With all due respect to Middlesbrough, there’s no obvious reason for re-signing Abel Xavier after he’s served a ban for failing a drugs test following a match against Skoda Xanthi.
4. Alen Bokšić
Rumour has it that when Croatian World Cup star Bokšić rocked up at the Riverside, he wasn’t exactly enamoured with the prospect of playing up front with Noel Whelan.
He is said to have asked a club secretary how much his strike partner was earning, and how much he had left on his contract.
We can believe Bokšić will have been considered important enough to be given the answer, and we can also believe he went back the next day to hand over a cheque – enough to pay up the Englishman to “f**k off”, as the story goes.
Ultimately Whelan did stick around beyond the September 2000 game around which the story is said to originate, but it took until the end of November for the pair to start together again.
READ: A tribute to the sometimes wonderful Alen Boksic, football’s Rubik’s Cube
3. Fabrizio Ravanelli
How many players have gone from scoring in a Champions League final victory to joining Middlesbrough, with no club football in between?
Ravanelli had some fantastic moments, not least a hat-trick on his debut against Liverpool, but the fact that he even made it to Teesside still seems odd.
You know what’s even weirder? The ‘White Feather’ played more times for Derby than for Boro, which is pretty special when you consider no one remembers him playing for Derby at all.
READ: Fabrizio Ravanelli: I loved everything about my season with Boro
2. Ricardinho
Branco wasn’t the only Brazilian World Cup winner to move to Boro, and he wasn’t the only one where we were left wondering why he joined to begin with.
Even Juninho seemed confused to see the 2002 Seleçao member sit on the sidelines after joining, saying he couldn’t figure out why Steve McClaren never welcomed him into the first-team.
The midfielder was a member of Brazil’s squad before joining Middlesbrough from São Paulo and after leaving for Santos, but for the few months in the middle he was nowhere to be seen.
Maybe he was just locked in a toilet for a few months or something.
1. Mickaël Debève
Sometimes you find yourself short a man for a game of five-a-side and have to do a quick whip-round to see if any of your regular players knows someone who can play a little.
With all due respect, this probably isn’t an approach you should take when it comes to Premier League football.

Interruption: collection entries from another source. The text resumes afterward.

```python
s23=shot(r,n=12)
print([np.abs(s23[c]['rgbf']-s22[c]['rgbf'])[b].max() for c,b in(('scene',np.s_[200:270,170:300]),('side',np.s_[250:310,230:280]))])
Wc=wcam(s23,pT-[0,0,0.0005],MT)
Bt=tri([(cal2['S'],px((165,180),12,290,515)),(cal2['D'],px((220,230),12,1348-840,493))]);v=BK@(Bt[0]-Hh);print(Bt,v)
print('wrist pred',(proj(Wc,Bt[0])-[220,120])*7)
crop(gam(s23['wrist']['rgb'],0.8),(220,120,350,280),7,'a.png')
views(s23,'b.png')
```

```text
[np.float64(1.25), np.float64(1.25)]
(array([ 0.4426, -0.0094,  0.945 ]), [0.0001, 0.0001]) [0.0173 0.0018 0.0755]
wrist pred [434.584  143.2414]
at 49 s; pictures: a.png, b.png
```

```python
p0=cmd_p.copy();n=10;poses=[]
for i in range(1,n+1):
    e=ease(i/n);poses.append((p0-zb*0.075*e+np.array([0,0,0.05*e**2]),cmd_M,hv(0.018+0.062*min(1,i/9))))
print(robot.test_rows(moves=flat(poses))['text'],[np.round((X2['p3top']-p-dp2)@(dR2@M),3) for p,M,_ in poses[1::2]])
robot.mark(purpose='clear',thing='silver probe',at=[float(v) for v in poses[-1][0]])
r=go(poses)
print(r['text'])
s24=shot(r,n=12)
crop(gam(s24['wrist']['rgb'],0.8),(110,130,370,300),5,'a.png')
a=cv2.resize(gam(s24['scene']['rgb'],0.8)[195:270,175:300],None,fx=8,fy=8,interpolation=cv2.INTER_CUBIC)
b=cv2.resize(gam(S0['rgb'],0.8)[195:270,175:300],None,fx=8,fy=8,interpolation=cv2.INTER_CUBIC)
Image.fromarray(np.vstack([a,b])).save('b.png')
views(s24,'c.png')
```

Debève was an old pal of Boro defender Franck Queudrue from back when the pair played together for Lens. So, with Boro looking to bolster their midfield in 2002, the defender encouraged them to contact Lens (sorry) to secure his services.
Obviously it didn’t pan out too well. Picking up a player just because he’d scored a Champions League goal against Arsenal more than three years prior was akin to a club signing Marco Ambrosio in 2007. Boro were victorious in Debève’s first game, but lost each of his other five.